Starscream flipped the switch on and closed Thundercracker’s cockpit with something resembling tenderness. Internal gears whirled as he booted up, lights along his pilot array flickering on and off to indicate status. They all came on at once, and then everything stalled. Skywarp waited a minute for it to resume, then fidgeted for another minute. “Let it scan,” Starscream said, optics burning on Thundercracker.
“Is it supposed to take this long?” Skywarp wondered.
Starscream snapped, “Yes,” but he laid his hand on Skywarp’s shoulder.
“Are you sure?” he asked five minutes later.
“It’s got a lot of files to replace, and even more to go through. Give it time,” Starscream told him.
“How long is it going to take?”
“As long as it takes.”
“Well how long did it take you?” Skywarp demanded, frustrated.
“I didn’t shut down.” All the lights on Thundercracker’s display suddenly blinked out and the comforting noises of a living robot slowed, then stopped.
“TC!” Skywarp cried, lunging for him.
“Calm down!” Starscream ordered, holding him back. “He’s just restarting. See?” Indeed, the lights were coming back on, systems audibly powering up. “I thought you were supposed to be the stable one of us,” he groused, letting him go.
Skywarp pulled the desk chair over to the side of the berth and covered one of Thundercracker’s hands with his own. When Thundercracker’s optics came online, brighter than they had been in days, Skywarp grinned down at him. “Darkwing!” he chirped. “Tu est bon! Je suis heureuse!”

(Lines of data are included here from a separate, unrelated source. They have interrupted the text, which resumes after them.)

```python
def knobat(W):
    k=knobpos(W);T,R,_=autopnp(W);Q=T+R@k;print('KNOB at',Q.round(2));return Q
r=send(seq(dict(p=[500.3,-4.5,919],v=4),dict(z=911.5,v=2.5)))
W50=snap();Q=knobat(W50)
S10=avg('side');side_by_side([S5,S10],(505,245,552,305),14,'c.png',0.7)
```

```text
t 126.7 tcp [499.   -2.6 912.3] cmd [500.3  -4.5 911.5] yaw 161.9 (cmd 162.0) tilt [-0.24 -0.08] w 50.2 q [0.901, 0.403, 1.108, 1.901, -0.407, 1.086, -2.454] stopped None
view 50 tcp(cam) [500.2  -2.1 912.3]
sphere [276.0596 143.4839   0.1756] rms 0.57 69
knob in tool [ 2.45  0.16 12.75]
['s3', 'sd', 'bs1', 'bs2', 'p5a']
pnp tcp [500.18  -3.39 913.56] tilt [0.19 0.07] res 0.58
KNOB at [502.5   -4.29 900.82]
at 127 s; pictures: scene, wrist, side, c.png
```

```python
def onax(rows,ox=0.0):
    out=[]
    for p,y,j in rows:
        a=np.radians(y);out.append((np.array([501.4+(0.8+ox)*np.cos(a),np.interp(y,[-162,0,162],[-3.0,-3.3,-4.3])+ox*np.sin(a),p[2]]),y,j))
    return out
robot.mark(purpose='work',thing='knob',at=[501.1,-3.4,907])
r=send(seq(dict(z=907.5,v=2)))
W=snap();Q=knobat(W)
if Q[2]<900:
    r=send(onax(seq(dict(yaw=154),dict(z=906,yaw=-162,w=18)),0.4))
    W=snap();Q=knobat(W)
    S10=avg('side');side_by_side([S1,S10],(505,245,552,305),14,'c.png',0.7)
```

The look of sheer panic on Thundercracker’s face at that was more than enough repayment for all the trouble he had been. Starscream saved the image to properly savor later and smacked Skywarp across the back of the head. “Your French is terrible,” he said. “Now get out of my way.” Skywarp obediently warped to the end of the berth, giggling. “Thundercracker,” Starscream continued, taking no notice of him, “sit up. I need to make sure it worked.” Thundercracker sat up and bent his head forward when Starscream tapped the back of his helmet. Starscream plugged in and scanned him while Skywarp grinned like a lunatic at them. “You’re clean,” he pronounced when he was done, switching Thundercracker’s sensors back on. Thundercracker shuddered as the sudden input overwhelmed him at first, and flicked his wings for the sheer joy of feeling air move against them –nowhere near flying, of course, but an unconscious gesture every Seeker made when his wings regained feeling. “Both of you are back on duty first thing tomorrow morning,” Starscream said.
“Today tomorrow or tomorrow tomorrow?” Skywarp asked, grinning still.
“Tomorrow tomorrow.” Starscream left, and Skywarp pounced.